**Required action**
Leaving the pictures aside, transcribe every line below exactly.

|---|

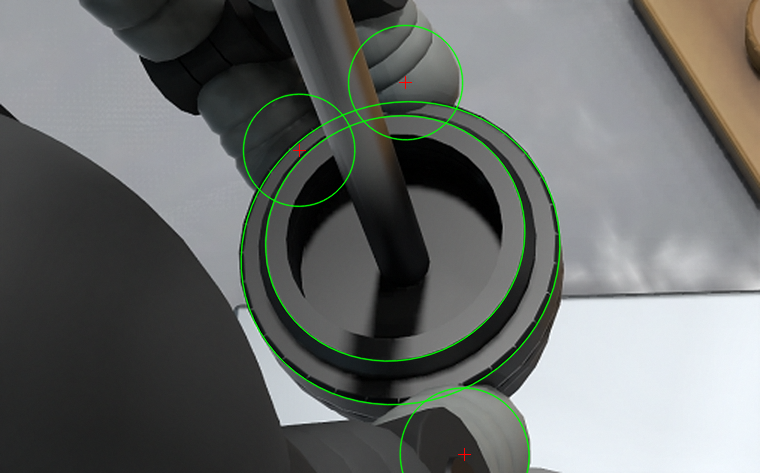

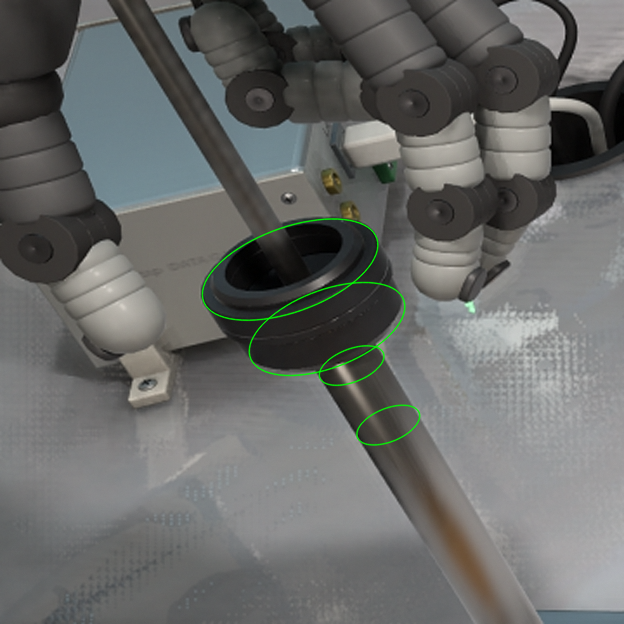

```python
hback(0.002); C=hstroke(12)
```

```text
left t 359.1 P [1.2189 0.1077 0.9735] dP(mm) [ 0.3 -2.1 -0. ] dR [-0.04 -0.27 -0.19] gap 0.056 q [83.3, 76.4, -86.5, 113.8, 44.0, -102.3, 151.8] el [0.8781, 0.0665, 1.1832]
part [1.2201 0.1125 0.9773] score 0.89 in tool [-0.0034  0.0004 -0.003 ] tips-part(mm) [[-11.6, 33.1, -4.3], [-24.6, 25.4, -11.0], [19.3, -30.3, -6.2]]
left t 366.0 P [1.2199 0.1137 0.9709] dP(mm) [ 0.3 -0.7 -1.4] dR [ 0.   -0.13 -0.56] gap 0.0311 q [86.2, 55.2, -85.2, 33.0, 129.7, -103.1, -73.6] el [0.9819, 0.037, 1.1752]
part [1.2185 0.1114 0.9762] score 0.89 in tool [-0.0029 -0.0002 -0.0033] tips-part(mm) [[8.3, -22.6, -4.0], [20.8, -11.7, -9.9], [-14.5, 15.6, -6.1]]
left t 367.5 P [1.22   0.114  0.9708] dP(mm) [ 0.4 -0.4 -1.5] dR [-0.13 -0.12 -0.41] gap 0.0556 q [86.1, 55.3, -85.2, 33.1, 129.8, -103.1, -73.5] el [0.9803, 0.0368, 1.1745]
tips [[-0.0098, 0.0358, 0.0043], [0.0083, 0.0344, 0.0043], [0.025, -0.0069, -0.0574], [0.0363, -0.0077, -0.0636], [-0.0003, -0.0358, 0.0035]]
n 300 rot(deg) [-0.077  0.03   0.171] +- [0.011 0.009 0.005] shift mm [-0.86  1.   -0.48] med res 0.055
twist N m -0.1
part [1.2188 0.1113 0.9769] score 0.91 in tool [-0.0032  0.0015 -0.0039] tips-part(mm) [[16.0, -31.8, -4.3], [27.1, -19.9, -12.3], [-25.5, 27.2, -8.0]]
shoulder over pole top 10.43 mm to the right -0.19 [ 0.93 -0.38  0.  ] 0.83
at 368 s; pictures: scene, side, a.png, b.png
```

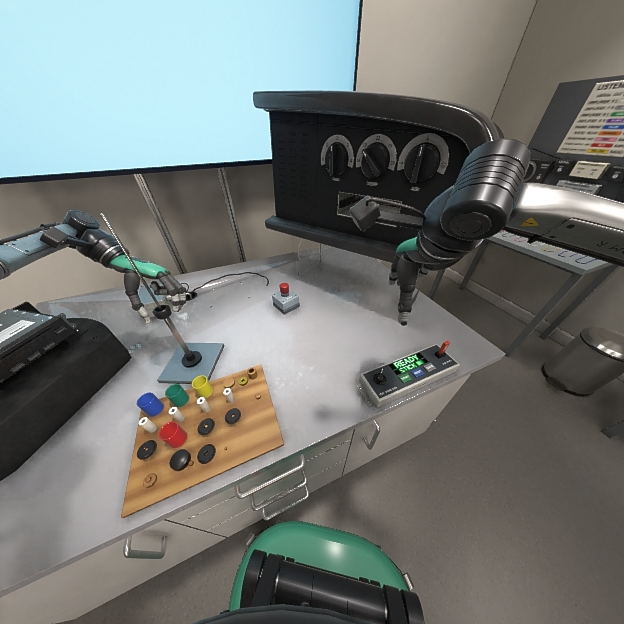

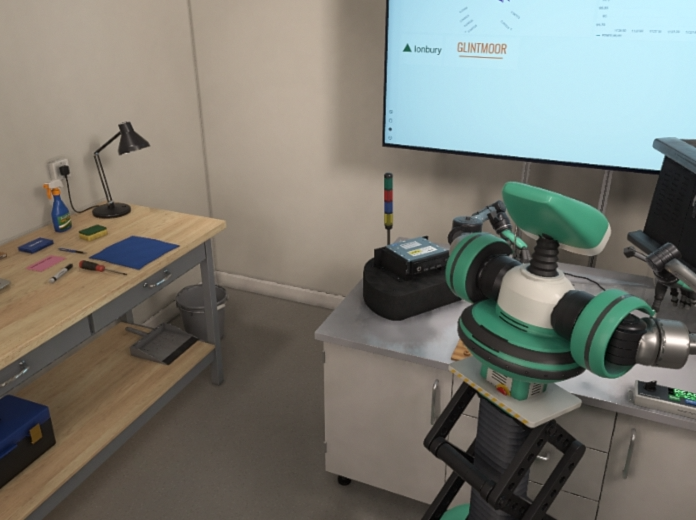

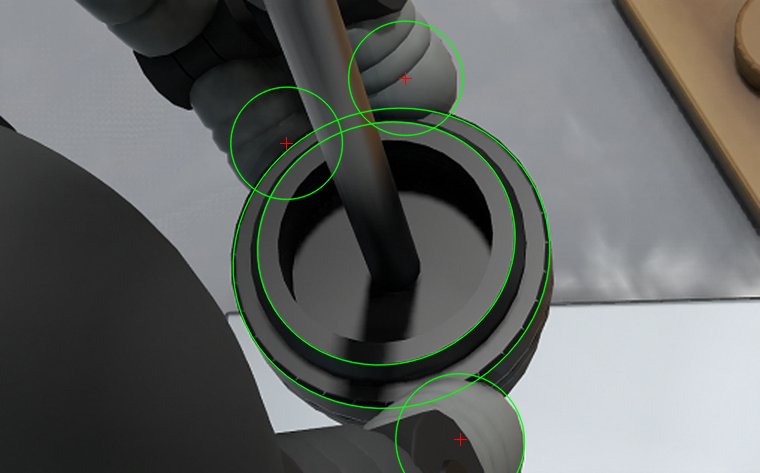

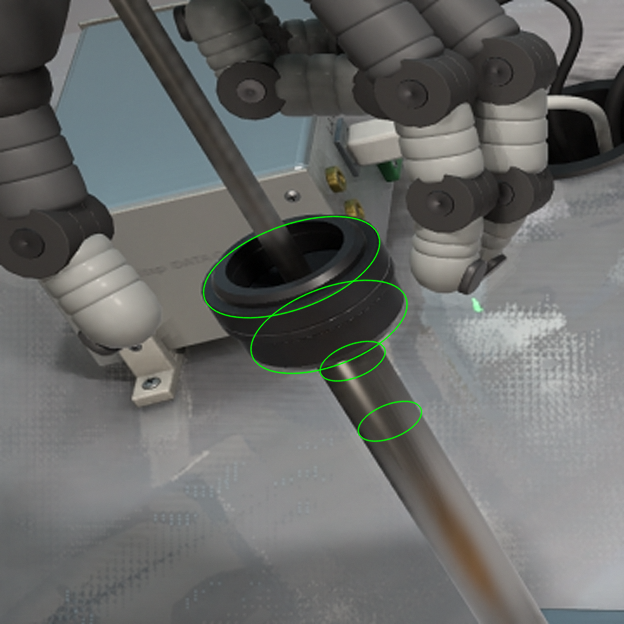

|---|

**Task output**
```python
hback(0.002); C=hstroke(12)
```

```text
left t 359.1 P [1.2189 0.1077 0.9735] dP(mm) [ 0.3 -2.1 -0. ] dR [-0.04 -0.27 -0.19] gap 0.056 q [83.3, 76.4, -86.5, 113.8, 44.0, -102.3, 151.8] el [0.8781, 0.0665, 1.1832]
part [1.2201 0.1125 0.9773] score 0.89 in tool [-0.0034  0.0004 -0.003 ] tips-part(mm) [[-11.6, 33.1, -4.3], [-24.6, 25.4, -11.0], [19.3, -30.3, -6.2]]
left t 366.0 P [1.2199 0.1137 0.9709] dP(mm) [ 0.3 -0.7 -1.4] dR [ 0.   -0.13 -0.56] gap 0.0311 q [86.2, 55.2, -85.2, 33.0, 129.7, -103.1, -73.6] el [0.9819, 0.037, 1.1752]
part [1.2185 0.1114 0.9762] score 0.89 in tool [-0.0029 -0.0002 -0.0033] tips-part(mm) [[8.3, -22.6, -4.0], [20.8, -11.7, -9.9], [-14.5, 15.6, -6.1]]
left t 367.5 P [1.22   0.114  0.9708] dP(mm) [ 0.4 -0.4 -1.5] dR [-0.13 -0.12 -0.41] gap 0.0556 q [86.1, 55.3, -85.2, 33.1, 129.8, -103.1, -73.5] el [0.9803, 0.0368, 1.1745]
tips [[-0.0098, 0.0358, 0.0043], [0.0083, 0.0344, 0.0043], [0.025, -0.0069, -0.0574], [0.0363, -0.0077, -0.0636], [-0.0003, -0.0358, 0.0035]]
n 300 rot(deg) [-0.077  0.03   0.171] +- [0.011 0.009 0.005] shift mm [-0.86  1.   -0.48] med res 0.055
twist N m -0.1
part [1.2188 0.1113 0.9769] score 0.91 in tool [-0.0032  0.0015 -0.0039] tips-part(mm) [[16.0, -31.8, -4.3], [27.1, -19.9, -12.3], [-25.5, 27.2, -8.0]]
shoulder over pole top 10.43 mm to the right -0.19 [ 0.93 -0.38  0.  ] 0.83
at 368 s; pictures: scene, side, a.png, b.png
```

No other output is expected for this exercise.